制作者(webmaster)
野嵜健秀(Takehide Nozaki)
公開
2008-11-30

人格攻撃の空しさ

言爭ひの場で相手をやり込める事だけを目的にするな

論爭それ自體は、「何が正しいのか」を探究する目的でなされるべきだ。そこで飛び交ふ罵聲や皮肉は、附屬物でしかない――と言ふより、さう云ふ意識を持つて、相手の惡口を言ふなら言ふべきだ。

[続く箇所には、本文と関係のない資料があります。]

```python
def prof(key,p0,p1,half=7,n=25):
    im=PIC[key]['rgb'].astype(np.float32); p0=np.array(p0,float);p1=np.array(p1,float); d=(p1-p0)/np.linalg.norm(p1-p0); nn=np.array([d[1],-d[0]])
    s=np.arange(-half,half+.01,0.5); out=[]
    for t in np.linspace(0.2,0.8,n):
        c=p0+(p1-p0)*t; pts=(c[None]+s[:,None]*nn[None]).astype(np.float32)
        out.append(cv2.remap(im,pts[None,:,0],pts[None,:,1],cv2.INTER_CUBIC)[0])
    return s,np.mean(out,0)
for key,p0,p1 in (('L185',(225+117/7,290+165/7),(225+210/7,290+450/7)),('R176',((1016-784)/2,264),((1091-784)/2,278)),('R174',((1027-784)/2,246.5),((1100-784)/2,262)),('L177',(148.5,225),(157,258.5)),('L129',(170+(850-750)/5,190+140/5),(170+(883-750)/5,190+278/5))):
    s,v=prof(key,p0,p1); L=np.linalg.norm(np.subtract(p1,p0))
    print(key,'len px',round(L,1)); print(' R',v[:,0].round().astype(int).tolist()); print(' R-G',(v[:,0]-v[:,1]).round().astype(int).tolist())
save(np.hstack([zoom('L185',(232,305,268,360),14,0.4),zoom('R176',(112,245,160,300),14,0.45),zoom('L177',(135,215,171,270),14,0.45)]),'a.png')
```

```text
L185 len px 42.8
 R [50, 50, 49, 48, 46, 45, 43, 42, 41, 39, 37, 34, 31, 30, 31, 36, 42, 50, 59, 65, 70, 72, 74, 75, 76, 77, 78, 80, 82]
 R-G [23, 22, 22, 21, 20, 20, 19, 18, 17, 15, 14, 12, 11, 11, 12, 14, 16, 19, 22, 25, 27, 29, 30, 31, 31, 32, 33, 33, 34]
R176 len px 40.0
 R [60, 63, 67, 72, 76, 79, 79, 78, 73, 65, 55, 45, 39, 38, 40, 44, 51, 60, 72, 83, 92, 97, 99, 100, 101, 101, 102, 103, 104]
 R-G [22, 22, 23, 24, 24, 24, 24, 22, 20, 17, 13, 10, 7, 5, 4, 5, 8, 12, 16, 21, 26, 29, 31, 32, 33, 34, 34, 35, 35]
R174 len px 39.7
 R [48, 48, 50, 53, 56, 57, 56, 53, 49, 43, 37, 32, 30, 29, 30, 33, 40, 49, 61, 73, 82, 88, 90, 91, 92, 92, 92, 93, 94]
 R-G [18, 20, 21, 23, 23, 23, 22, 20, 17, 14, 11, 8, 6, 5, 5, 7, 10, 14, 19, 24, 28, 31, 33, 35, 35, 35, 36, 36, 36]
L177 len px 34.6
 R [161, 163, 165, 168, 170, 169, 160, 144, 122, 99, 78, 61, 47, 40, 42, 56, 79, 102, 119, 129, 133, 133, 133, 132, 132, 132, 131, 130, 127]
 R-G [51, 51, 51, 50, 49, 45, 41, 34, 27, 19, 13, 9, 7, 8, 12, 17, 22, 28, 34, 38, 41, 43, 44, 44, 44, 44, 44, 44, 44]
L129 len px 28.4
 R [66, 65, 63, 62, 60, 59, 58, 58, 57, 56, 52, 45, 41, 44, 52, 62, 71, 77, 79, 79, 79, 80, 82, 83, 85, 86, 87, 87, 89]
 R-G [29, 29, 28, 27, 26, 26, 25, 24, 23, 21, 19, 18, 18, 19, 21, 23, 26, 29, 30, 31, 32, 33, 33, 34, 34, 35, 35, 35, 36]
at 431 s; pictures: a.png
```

屡々勘違ひしてゐる人がゐるのだが――派手に惡口を言つて相手を凹ませ、相手が默り込んだり、泣き出したりする事を目的としてゐる、意地の惡いだけの惡質な論者が、ウェブには跳梁してゐる。彼らは「與し易し」と見た人間に襲ひかかり、侮辱と嘲笑を浴びせ、相手が潰れるまで攻撃を繰返す。相手が黙らなければ「監視サイト」を作り、粘着行爲・ストーカー行爲を續ける。

――そんな事に何の意味があるのだらう。「有害な人間をウェブから追出す事は崇高な自分の使命である」と、さう云ふ惡質な論者は常に主張するのだが、ストーカー行爲以外の何物でもない。ただの人格攻撃をして快を貪つてゐるだけなのに。彼らは言葉を飾つて自分で自分を美化してゐるだけである。自己の内部の醜さを見よと言ひたいが、彼らは他人の「惡」だけを見ようとして、自分自身を省みる事がない。

ただ「人を攻撃する」だけの論戰は無意味であり、してはならない。その程度の事は當り前の常識にならねばならないが、今のウェブのユーザには、と言ふより、今の日本人には、到底理解されない事かも知れない。日本人には、何が正しいか、と云ふ事には全く興味が無く、その人がどう云ふ人間であるか、にのみ興味を抱く、と云ふ人が極めて多いからだ。

ネットストーカーのやつてゐる人格攻撃も、意外と多くの人に「人物批評」だと呑氣に受取られてゐるらしい。明白なストーカーはそんなにゐなくとも、潛在的にストーカー的な心情を持つてゐる人間は極めて多い。だからこそ意識して自分の内部の異常性は制御しなければならないのだが、今のウェブではその邊の自制心を解放する事こそが「ウェブの醍醐味だ」といつた勘違ひを推奬するやうな「言説」が流布してゐる。

他人を評價するその人もまた、評價される對象である

大體、人の人格を云々しても仕方がない。特に、現に生きてゐる人間の評價をしても始まらない。人の評價は死んでから定まる筈のものだからだ。

そもそも、他人の人格を云々するなんて事を面白がつてやつてゐても意味は無い。それで「わかる事」はただ一つだからだ――その「面白がつてやつてゐる人」の事が「解る」。

何うせ人間は他人を自分の解りたいやうにしか解らない。ストーカーは攻撃對象の人間を、自分の望むやうな「嫌な人間」としてしか「解りたがらない」。粘着が言ふ「こんなに惡い人間なのだ」と云ふ主張も、土臺その粘着が氣に入らない人間を、自分の望む「惡い人間」に仕立て上げてゐるに過ぎない。

人間が見た人間の像等と言ふものは所詮全て虚像であり、實際の人間そのものではない。惡意を通せば相手は「惡意の塊」になるだけだ。結局自分自身を相手に投影してゐるに過ぎない。それが解らないで執拗に他人に粘着し、嫌がらせを仕掛けて、まるで自分はいい事をしてゐるかのやうに誇つてゐる論者が、最近のウェブでは目立つてゐる。いい氣なものだと思ふ。